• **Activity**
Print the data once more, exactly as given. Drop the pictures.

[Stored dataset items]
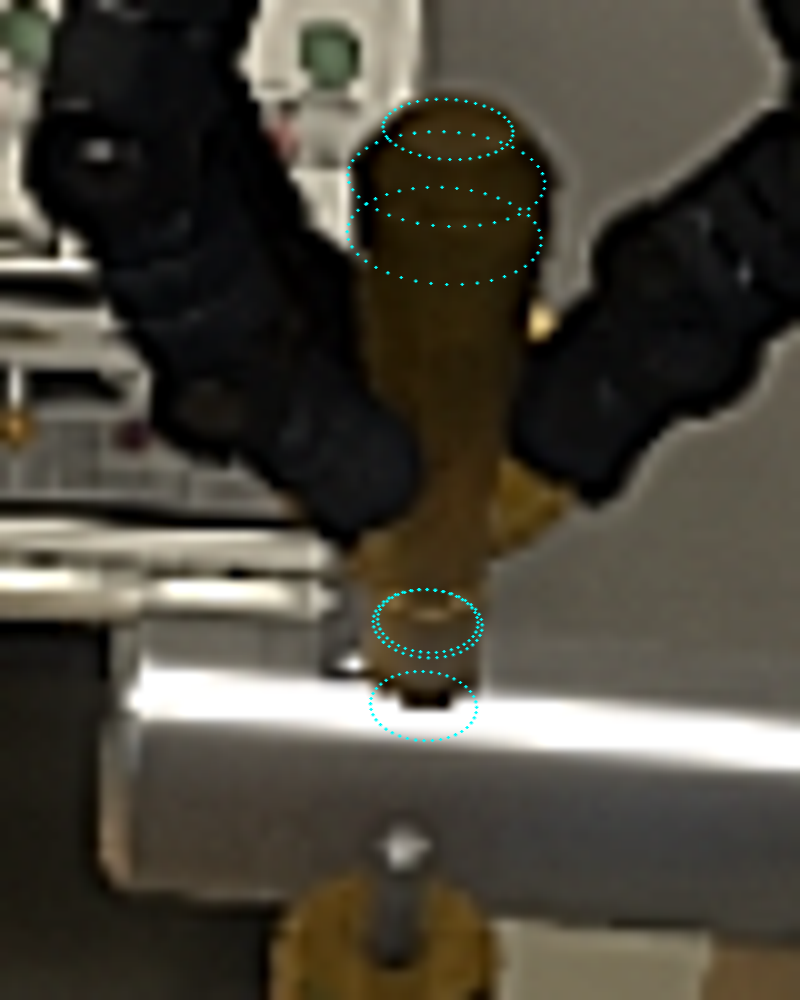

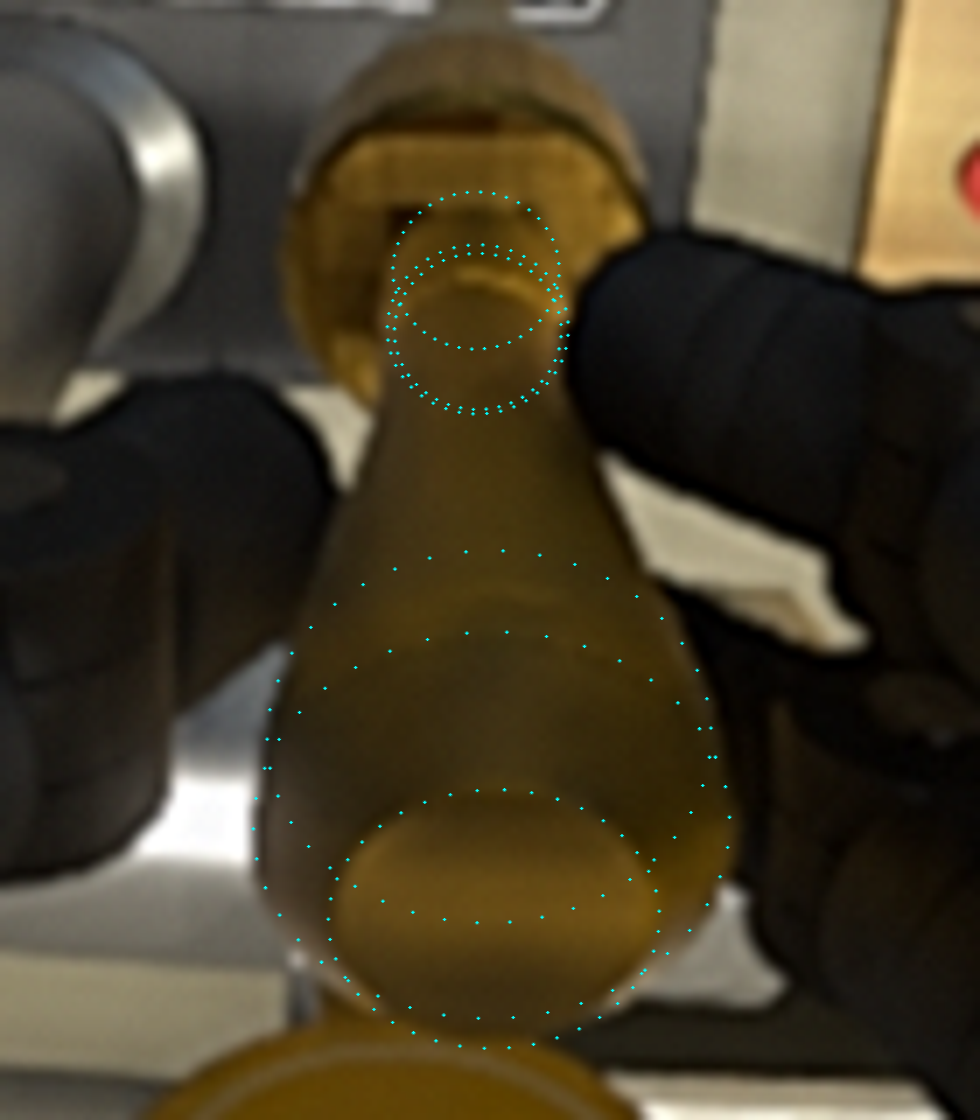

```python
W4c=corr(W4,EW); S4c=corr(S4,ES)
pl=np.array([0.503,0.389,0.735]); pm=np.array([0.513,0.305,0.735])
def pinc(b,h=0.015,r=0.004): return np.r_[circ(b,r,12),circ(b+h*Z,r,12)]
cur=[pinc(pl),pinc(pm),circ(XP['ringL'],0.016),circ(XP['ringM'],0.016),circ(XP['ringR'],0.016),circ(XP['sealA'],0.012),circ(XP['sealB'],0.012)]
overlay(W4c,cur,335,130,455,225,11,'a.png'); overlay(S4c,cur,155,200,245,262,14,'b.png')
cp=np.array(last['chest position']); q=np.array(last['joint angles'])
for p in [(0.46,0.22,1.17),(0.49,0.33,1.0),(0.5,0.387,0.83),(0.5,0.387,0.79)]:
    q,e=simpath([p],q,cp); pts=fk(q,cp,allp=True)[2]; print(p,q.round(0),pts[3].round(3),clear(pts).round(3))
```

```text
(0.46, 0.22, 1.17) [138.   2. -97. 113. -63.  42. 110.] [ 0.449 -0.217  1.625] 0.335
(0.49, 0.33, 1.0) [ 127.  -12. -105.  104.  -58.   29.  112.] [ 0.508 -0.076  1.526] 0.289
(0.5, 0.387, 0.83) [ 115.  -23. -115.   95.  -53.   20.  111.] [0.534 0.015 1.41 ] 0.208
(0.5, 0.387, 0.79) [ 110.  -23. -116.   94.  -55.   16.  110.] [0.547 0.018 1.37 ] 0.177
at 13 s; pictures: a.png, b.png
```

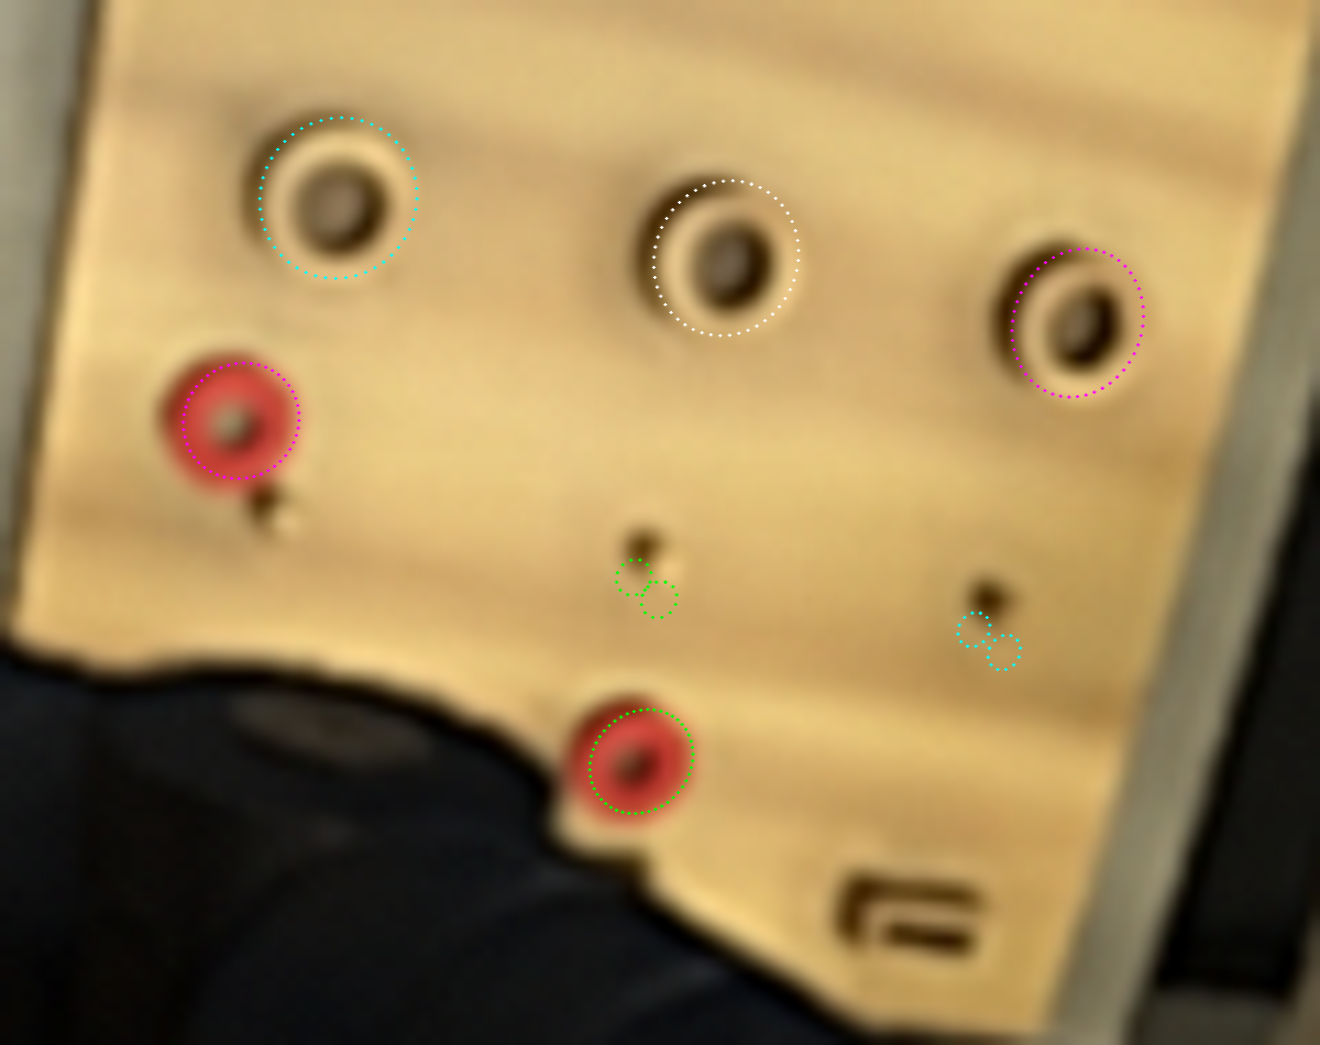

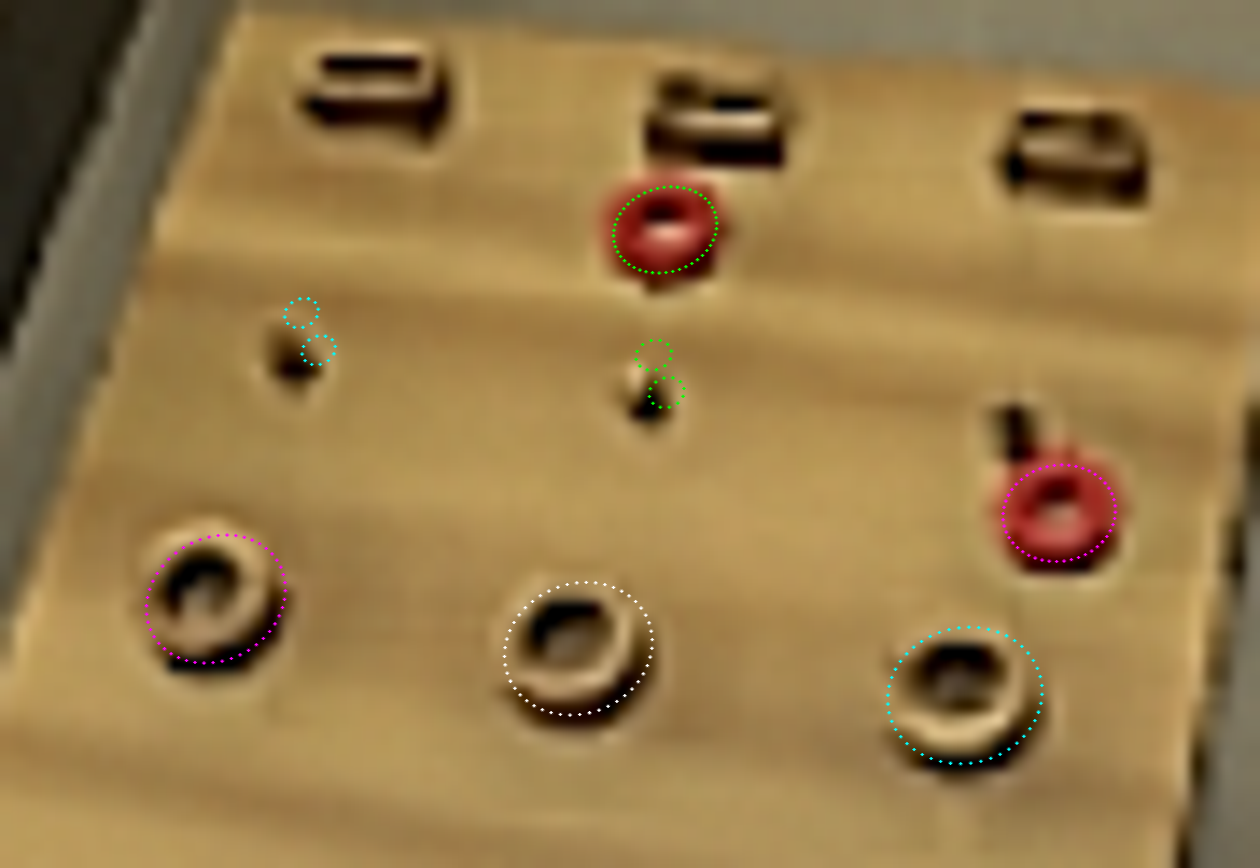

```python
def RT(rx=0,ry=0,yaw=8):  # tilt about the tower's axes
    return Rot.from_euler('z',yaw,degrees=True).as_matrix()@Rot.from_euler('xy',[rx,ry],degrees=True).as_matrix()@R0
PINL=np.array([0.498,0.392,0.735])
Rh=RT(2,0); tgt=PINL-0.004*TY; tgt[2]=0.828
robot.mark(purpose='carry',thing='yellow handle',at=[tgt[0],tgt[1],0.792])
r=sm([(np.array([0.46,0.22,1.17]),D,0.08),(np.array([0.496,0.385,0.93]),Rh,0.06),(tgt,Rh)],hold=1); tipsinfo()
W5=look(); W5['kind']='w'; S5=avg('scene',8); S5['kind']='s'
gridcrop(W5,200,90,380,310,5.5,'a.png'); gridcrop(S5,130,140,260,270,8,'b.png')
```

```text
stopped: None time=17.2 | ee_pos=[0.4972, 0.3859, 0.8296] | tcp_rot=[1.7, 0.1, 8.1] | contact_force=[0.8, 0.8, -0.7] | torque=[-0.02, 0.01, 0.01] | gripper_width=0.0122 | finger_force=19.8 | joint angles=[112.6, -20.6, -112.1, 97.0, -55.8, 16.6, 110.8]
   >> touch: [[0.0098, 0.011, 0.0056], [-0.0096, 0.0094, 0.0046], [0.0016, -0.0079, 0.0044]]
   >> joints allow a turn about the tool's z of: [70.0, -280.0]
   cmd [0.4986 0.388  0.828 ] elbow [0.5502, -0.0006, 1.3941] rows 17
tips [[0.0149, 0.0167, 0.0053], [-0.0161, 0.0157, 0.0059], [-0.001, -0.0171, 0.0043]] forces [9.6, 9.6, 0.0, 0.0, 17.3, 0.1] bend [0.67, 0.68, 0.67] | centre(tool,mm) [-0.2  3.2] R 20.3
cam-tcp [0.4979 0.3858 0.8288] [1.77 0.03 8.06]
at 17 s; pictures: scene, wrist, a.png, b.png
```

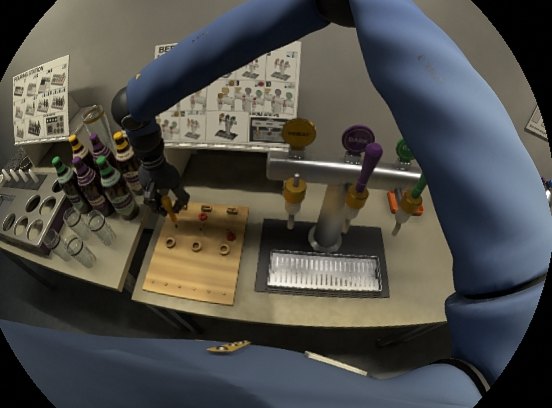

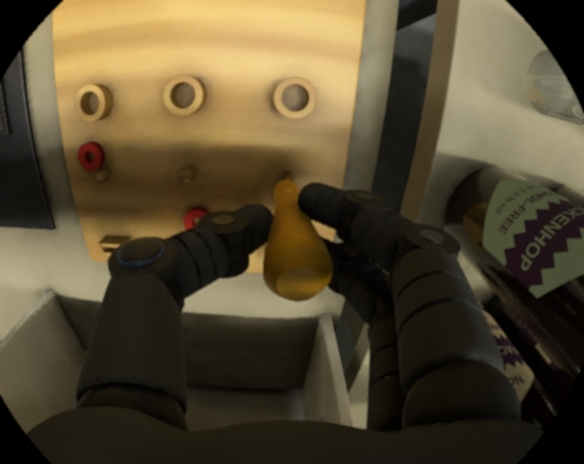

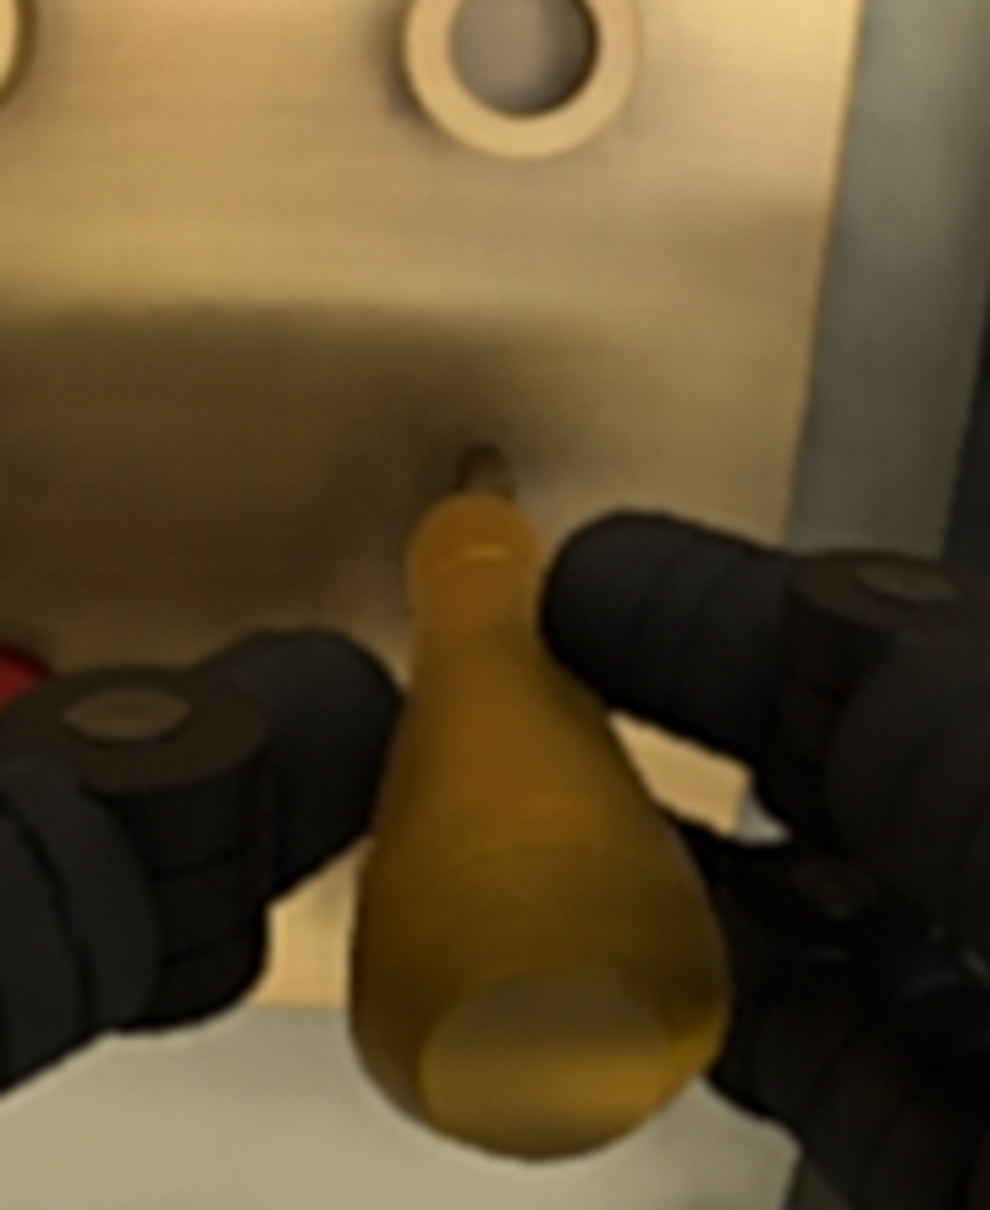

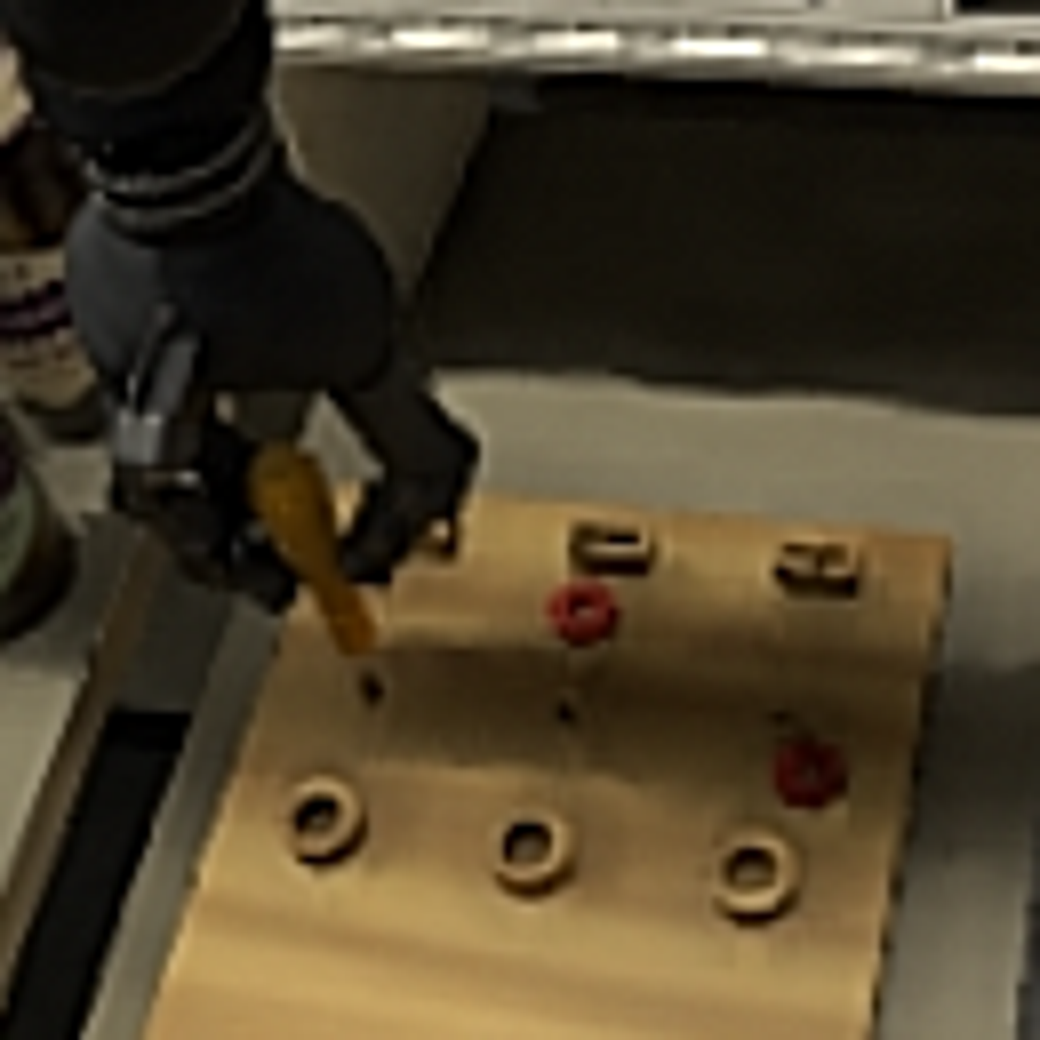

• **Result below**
```python
W4c=corr(W4,EW); S4c=corr(S4,ES)
pl=np.array([0.503,0.389,0.735]); pm=np.array([0.513,0.305,0.735])
def pinc(b,h=0.015,r=0.004): return np.r_[circ(b,r,12),circ(b+h*Z,r,12)]
cur=[pinc(pl),pinc(pm),circ(XP['ringL'],0.016),circ(XP['ringM'],0.016),circ(XP['ringR'],0.016),circ(XP['sealA'],0.012),circ(XP['sealB'],0.012)]
overlay(W4c,cur,335,130,455,225,11,'a.png'); overlay(S4c,cur,155,200,245,262,14,'b.png')
cp=np.array(last['chest position']); q=np.array(last['joint angles'])
for p in [(0.46,0.22,1.17),(0.49,0.33,1.0),(0.5,0.387,0.83),(0.5,0.387,0.79)]:
    q,e=simpath([p],q,cp); pts=fk(q,cp,allp=True)[2]; print(p,q.round(0),pts[3].round(3),clear(pts).round(3))
```

```text
(0.46, 0.22, 1.17) [138.   2. -97. 113. -63.  42. 110.] [ 0.449 -0.217  1.625] 0.335
(0.49, 0.33, 1.0) [ 127.  -12. -105.  104.  -58.   29.  112.] [ 0.508 -0.076  1.526] 0.289
(0.5, 0.387, 0.83) [ 115.  -23. -115.   95.  -53.   20.  111.] [0.534 0.015 1.41 ] 0.208
(0.5, 0.387, 0.79) [ 110.  -23. -116.   94.  -55.   16.  110.] [0.547 0.018 1.37 ] 0.177
at 13 s; pictures: a.png, b.png
```



```python
def RT(rx=0,ry=0,yaw=8):  # tilt about the tower's axes
    return Rot.from_euler('z',yaw,degrees=True).as_matrix()@Rot.from_euler('xy',[rx,ry],degrees=True).as_matrix()@R0
PINL=np.array([0.498,0.392,0.735])
Rh=RT(2,0); tgt=PINL-0.004*TY; tgt[2]=0.828
robot.mark(purpose='carry',thing='yellow handle',at=[tgt[0],tgt[1],0.792])
r=sm([(np.array([0.46,0.22,1.17]),D,0.08),(np.array([0.496,0.385,0.93]),Rh,0.06),(tgt,Rh)],hold=1); tipsinfo()
W5=look(); W5['kind']='w'; S5=avg('scene',8); S5['kind']='s'
gridcrop(W5,200,90,380,310,5.5,'a.png'); gridcrop(S5,130,140,260,270,8,'b.png')
```

```text
stopped: None time=17.2 | ee_pos=[0.4972, 0.3859, 0.8296] | tcp_rot=[1.7, 0.1, 8.1] | contact_force=[0.8, 0.8, -0.7] | torque=[-0.02, 0.01, 0.01] | gripper_width=0.0122 | finger_force=19.8 | joint angles=[112.6, -20.6, -112.1, 97.0, -55.8, 16.6, 110.8]
   >> touch: [[0.0098, 0.011, 0.0056], [-0.0096, 0.0094, 0.0046], [0.0016, -0.0079, 0.0044]]
   >> joints allow a turn about the tool's z of: [70.0, -280.0]
   cmd [0.4986 0.388  0.828 ] elbow [0.5502, -0.0006, 1.3941] rows 17
tips [[0.0149, 0.0167, 0.0053], [-0.0161, 0.0157, 0.0059], [-0.001, -0.0171, 0.0043]] forces [9.6, 9.6, 0.0, 0.0, 17.3, 0.1] bend [0.67, 0.68, 0.67] | centre(tool,mm) [-0.2  3.2] R 20.3
cam-tcp [0.4979 0.3858 0.8288] [1.77 0.03 8.06]
at 17 s; pictures: scene, wrist, a.png, b.png
```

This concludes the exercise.